Last summer we began to venture outdoors.  But how to get around in the yard???  What could he do??  There is too much of a slope to work for the gait trainer or stander or a power chair when we are lucky enough to try one…  I felt lost.

What COULD we do?  I didn’t have the energy to chase the girls…and carry a 60lb boy in constant motion.  He couldn’t help me plant.  In a step of faith, we began to pull the cushion off the papasan chair and SIT.

What could there possibly be to see in 1/4 acre of grass?

Well…  It takes another set of eyes to see it, and they don’t always open rapidly…or at least they didn’t for me.  But bit by bit, we saw things growing, a toad, a lizard, a large bug, the feathery clouds floating by.  My boy loved the sky.

…it took being still…being willing to sit outside and hope that we could find something entertaining…nothing planned.

It wasn’t easy for me, and I didn’t do it every day, but each time we did, I wondered how I had doubted that we’d be occupied.

The Bats

This spring we discovered some bats that like to fly between tree tops at dusk and my boy and I could lay there watching them for an hour while the girls ran wild.

A Good Deal

THEN, Barnes and Noble had a book that looked like it should be $100 for $20.  I love books, and I especially love a deal.  This deal had illustrations and a built in bird call player for 100’s of birds.  Who knew that a $20 book would clue me in to an incredible gift? …a gift that had been there all along.
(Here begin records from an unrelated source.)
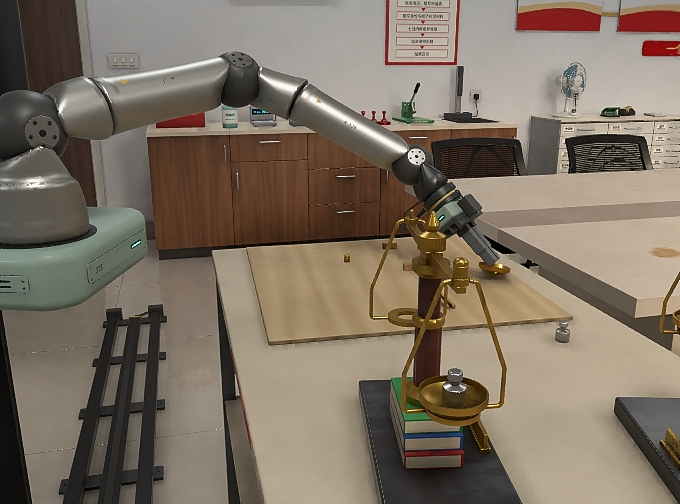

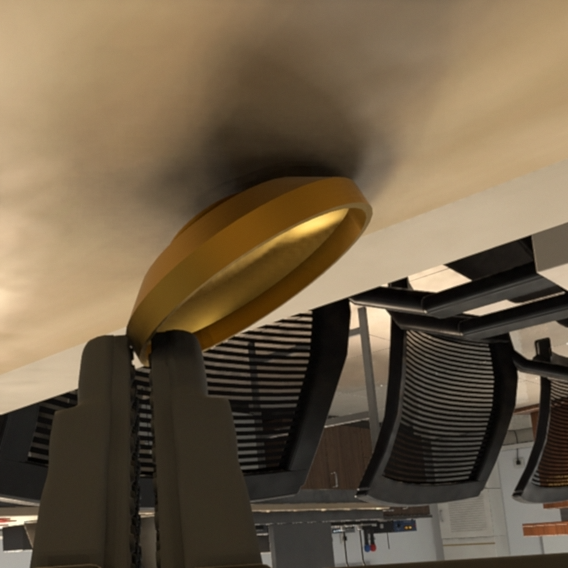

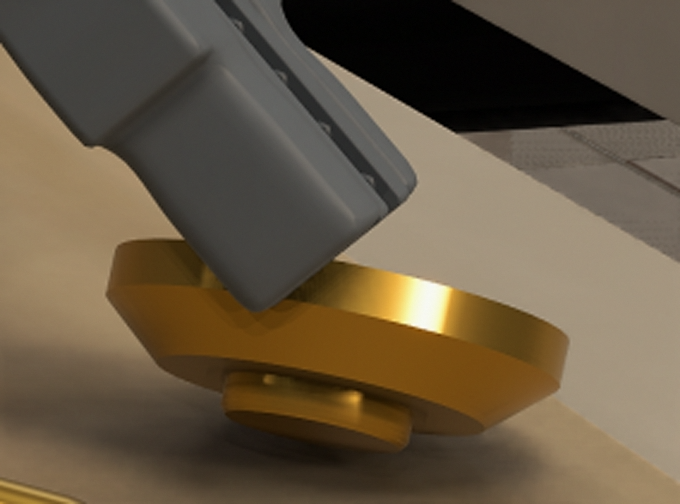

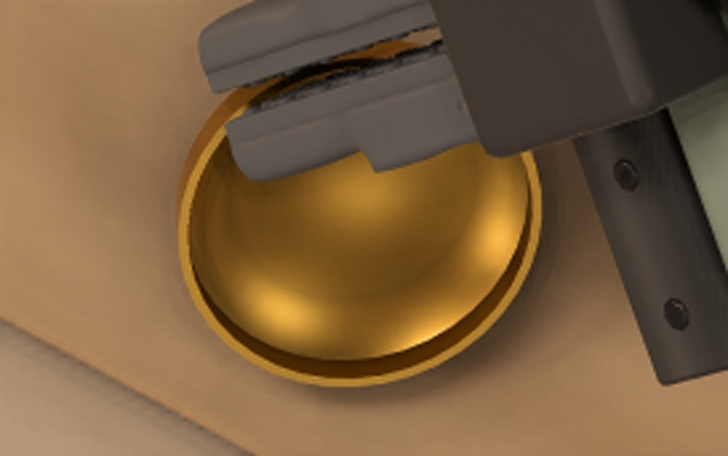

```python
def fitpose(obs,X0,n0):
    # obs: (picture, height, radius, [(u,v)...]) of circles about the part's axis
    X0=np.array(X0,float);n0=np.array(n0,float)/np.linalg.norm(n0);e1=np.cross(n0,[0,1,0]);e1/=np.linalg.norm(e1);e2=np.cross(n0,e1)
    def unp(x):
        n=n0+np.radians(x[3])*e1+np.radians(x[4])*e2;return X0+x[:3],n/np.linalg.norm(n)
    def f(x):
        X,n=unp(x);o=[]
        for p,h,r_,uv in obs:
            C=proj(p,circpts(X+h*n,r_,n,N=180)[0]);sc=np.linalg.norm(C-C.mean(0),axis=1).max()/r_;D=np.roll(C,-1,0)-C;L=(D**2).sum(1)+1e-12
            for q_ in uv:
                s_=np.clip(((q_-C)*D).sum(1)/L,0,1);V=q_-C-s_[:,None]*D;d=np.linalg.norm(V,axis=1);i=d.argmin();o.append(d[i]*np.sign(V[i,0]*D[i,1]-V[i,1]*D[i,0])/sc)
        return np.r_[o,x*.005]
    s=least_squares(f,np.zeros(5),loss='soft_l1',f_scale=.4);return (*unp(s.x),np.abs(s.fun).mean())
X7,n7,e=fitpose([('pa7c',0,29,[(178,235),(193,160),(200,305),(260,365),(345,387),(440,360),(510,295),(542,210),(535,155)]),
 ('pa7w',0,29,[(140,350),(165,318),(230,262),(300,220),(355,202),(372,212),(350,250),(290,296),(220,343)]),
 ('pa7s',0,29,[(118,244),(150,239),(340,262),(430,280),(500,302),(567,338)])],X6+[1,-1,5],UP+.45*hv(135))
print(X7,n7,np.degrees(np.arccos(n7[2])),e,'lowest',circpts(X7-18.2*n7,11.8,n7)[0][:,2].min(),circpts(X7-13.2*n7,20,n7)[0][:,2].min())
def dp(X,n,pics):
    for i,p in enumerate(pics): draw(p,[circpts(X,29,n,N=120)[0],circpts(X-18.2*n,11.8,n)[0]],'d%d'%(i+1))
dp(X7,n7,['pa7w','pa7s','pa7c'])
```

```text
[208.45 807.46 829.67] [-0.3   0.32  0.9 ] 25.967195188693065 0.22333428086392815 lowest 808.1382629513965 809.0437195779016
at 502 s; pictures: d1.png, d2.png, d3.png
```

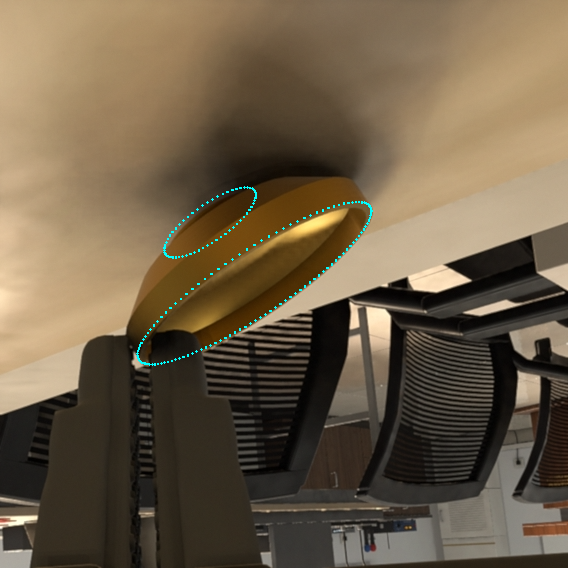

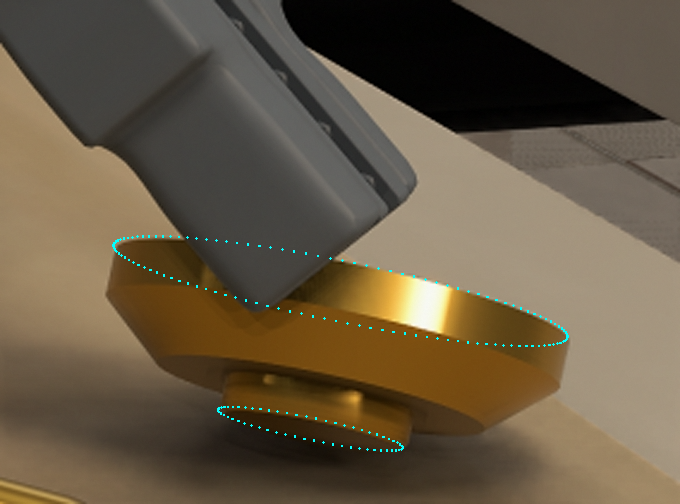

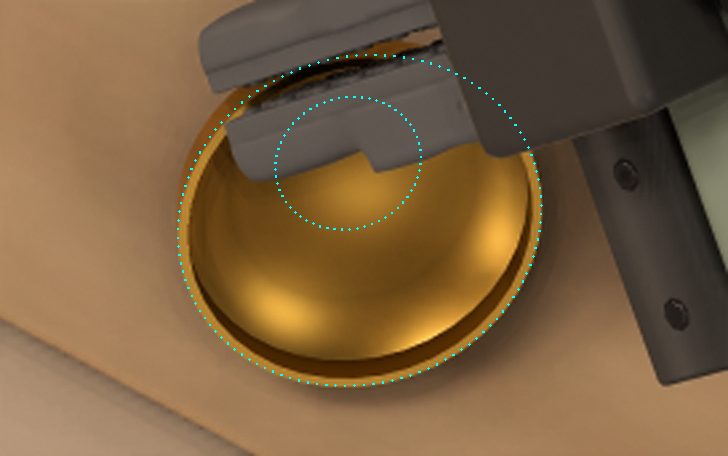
My husband had fed birds with my son for years, yet somehow I was oblivious to the birder within.  I loved how Mason’s schooling goals included bird calls and identification.  TOTALLY UP MY ALLEY.  But….WHERE TO START. I didn’t know the first thing.

So I bought the bird book, and it sat.  AND it sat…for months, under a stool.

One day, I finally pulled it out.  We played a cardinal call and a cardinal immediately flew within 3 feet of my son.  Blue nearly JUMPED out of his wheelchair! (He really does practically stand in his wheelchair when excited.)  I was introduced to a love of my child!

A voiceless child, had voiced his love for something.  It only needed opportunity, opportunity that evolved over years.

Now, a couple of months later, he usually chooses to sit on the porch over watching TV.  Blue is able to distinguish different bird calls.  He’s working on a field journal in powerpoint, using his communication device.  He’s spotted over 2o species in the past 2 months, and he’s pulled his mother into a little addiction too.

I’m his “binocular” operator.  Given that he cannot use binoculars, I use my camera with a 500mm lens, and together we spot birds.

We capture and release.

We share something in a way I never would have expected.

We bond.

My heart skip a beat to share this joy – to hear his voice!

And I say – YES – hope is a many feathered thing!

Thank you Lord for giving me joy in something I barely ventured hope…for hearing prayers that mixed with tears and for opening the eyes and ears of my son and I both!